Oftentimes when alumni return to campus, they are greeted with a warm welcome and a certain level of reverence.

When Jayson Blair returned to campus, he was greeted by a watchful audience ready to interrogate him about the downfall of his professional career.

To be fair, Blair is no ordinary alumni. A former rising star at the Philip Merrill College of Journalism and editor-in-chief of The Diamondback for the 1996-97 year, Blair is known for rocking the journalism world in 2003 when it was discovered he either plagiarized or fabricated information in at least 36 of the stories he wrote in his four years at The New York Times.

Though Blair has talked about the scandal in the 10 plus years since everything came to light, this was his first time returning to the University of Maryland.

“We all kind of sit here and say, ‘Of course, I’d never do that!’ But at the end of the day, would we?” Shannon Gallagher, the senior journalism student who reached out to Blair and got him to come to campus, said.

The path to getting Blair back at Merrill was a rather mundane one. Already interested in getting him to talk for a presentation for her Journalism ethics course, Gallagher connected with him on LinkedIn. It was then Blair who emailed Gallagher first, and after a few emails back and forth, she convinced him to come speak at Knight.

The hype was near tangible in the weeks leading up to Blair’s arrival. Classes would break off into tangents as students speculated what might happen when Blair set foot in the very school he betrayed over a decade ago. Some even joked a brawl might break out.

After an introduction from Gallagher, Blair spent the majority of the time answering her questions and describing the direct impact the fallout from the scandal has had on his life. Blair said he now works as a mental health coach aiding people in positions similar to his, and some of his clients seek him out specifically because of what happened.

Though his tone was light and casual throughout most of the talk, Blair made it clear coming back to the school where some of the professors who taught him still felt betrayed by what he did was not easy.

“This is a place where I was surrounded by a number of people who cared about me deeply,” Blair said.

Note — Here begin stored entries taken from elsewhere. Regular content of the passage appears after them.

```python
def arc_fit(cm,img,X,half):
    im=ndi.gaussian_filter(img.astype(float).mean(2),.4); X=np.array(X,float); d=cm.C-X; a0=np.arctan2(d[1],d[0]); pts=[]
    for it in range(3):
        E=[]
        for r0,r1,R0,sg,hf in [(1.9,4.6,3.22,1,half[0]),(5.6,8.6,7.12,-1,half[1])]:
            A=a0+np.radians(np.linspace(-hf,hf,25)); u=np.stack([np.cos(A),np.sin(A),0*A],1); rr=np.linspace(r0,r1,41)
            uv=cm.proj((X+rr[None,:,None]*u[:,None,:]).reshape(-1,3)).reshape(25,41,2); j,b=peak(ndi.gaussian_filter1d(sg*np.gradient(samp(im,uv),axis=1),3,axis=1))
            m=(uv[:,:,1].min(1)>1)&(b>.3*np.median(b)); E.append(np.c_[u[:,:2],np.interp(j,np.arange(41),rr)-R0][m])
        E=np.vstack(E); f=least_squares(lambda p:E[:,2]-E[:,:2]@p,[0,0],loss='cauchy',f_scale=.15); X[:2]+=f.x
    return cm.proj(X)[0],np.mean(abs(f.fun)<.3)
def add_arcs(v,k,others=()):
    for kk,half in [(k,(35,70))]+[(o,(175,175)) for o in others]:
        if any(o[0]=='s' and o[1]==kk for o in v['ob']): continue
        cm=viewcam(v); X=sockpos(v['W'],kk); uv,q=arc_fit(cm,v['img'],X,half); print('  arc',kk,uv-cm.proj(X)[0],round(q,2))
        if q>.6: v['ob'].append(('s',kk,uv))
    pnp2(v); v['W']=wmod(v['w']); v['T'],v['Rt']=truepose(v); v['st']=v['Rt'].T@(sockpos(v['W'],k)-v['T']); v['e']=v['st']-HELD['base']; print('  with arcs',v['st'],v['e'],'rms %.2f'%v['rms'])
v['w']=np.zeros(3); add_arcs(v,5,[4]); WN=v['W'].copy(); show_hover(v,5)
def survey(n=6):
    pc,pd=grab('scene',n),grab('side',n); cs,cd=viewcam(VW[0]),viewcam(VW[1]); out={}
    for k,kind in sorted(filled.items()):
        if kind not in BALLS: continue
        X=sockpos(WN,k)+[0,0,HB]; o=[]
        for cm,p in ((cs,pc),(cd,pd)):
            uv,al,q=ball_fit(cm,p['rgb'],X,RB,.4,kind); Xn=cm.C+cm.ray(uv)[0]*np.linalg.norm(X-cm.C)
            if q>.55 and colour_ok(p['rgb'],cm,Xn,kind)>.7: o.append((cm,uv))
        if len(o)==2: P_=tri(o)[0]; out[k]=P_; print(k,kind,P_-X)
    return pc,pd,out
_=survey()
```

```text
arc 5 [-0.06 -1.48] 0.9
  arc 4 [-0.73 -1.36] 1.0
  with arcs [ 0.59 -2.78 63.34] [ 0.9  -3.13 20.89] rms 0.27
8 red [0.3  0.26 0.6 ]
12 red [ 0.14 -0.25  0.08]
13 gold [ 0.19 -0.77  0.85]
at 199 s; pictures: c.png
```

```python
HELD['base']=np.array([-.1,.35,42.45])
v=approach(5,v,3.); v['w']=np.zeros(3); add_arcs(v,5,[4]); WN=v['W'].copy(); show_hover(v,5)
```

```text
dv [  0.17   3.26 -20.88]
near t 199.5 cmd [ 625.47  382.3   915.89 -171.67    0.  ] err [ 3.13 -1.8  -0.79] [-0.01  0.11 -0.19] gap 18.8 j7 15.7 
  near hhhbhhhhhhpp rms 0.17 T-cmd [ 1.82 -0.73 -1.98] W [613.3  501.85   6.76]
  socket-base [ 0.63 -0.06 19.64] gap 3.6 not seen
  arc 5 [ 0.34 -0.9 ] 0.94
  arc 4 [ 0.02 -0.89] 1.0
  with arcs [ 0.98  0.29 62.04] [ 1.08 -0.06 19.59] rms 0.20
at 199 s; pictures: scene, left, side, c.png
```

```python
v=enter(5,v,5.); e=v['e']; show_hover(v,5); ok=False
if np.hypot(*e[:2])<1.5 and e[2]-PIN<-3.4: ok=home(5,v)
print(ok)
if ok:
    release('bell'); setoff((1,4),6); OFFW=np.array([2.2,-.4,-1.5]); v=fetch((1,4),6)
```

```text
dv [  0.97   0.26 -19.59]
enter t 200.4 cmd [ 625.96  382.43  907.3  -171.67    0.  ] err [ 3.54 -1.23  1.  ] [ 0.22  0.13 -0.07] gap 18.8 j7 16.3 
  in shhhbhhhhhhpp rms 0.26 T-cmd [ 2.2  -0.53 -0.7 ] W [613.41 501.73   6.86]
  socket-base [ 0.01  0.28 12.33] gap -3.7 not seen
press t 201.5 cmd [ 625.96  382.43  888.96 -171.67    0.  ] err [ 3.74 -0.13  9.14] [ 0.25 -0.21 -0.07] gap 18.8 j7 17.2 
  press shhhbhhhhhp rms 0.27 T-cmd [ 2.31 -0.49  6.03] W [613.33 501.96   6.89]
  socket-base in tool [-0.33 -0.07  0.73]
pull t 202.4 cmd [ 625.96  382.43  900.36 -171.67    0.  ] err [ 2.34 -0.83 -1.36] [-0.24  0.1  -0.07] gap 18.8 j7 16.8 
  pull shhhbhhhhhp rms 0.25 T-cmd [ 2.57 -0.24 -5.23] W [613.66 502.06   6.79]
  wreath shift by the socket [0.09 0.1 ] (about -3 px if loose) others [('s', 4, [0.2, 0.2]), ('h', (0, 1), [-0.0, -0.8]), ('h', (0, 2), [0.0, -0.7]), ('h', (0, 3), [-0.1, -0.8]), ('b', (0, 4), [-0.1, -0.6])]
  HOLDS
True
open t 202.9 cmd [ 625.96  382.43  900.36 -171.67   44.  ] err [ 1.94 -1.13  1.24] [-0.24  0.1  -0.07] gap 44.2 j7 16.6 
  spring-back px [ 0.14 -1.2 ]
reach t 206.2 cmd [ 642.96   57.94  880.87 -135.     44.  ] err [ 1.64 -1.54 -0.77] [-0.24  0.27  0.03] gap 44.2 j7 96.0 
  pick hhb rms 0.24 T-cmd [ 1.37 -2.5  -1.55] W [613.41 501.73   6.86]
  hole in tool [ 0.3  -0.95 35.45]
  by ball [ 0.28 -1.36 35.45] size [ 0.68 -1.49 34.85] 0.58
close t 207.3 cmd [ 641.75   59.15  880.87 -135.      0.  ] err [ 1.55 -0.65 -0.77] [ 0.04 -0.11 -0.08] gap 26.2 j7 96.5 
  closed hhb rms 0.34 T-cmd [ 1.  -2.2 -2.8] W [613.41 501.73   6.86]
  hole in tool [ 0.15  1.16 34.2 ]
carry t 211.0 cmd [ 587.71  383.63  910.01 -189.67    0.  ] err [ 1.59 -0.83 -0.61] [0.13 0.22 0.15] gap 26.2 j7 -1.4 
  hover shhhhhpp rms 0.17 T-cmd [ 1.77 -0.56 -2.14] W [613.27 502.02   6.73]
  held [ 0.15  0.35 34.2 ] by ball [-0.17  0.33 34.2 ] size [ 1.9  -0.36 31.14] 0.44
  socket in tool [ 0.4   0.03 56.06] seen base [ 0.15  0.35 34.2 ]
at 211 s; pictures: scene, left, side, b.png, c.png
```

Students filled the majority of the seats with those from Adrianne Flynn’s JOUR300 class in the front row and a host of professors in the very back.

There was no brawl, and no metaphorical punches were held, either. However, few held back from asking hard questions.

“How can I trust what you’re saying right now?” Gallagher asked early in the talk.

“Jayson, are you sorry?” Professor Sharon O’Malley asked when the floor opened to questions from the audience.

Reactions at the end of the discussion were mixed. The general consensus among students seemed to be they could never see themselves committing the same ethical transgressions Blair did.

Morgan Eichensehr, a senior multiplatform journalism major, described the talk as “overwhelming.”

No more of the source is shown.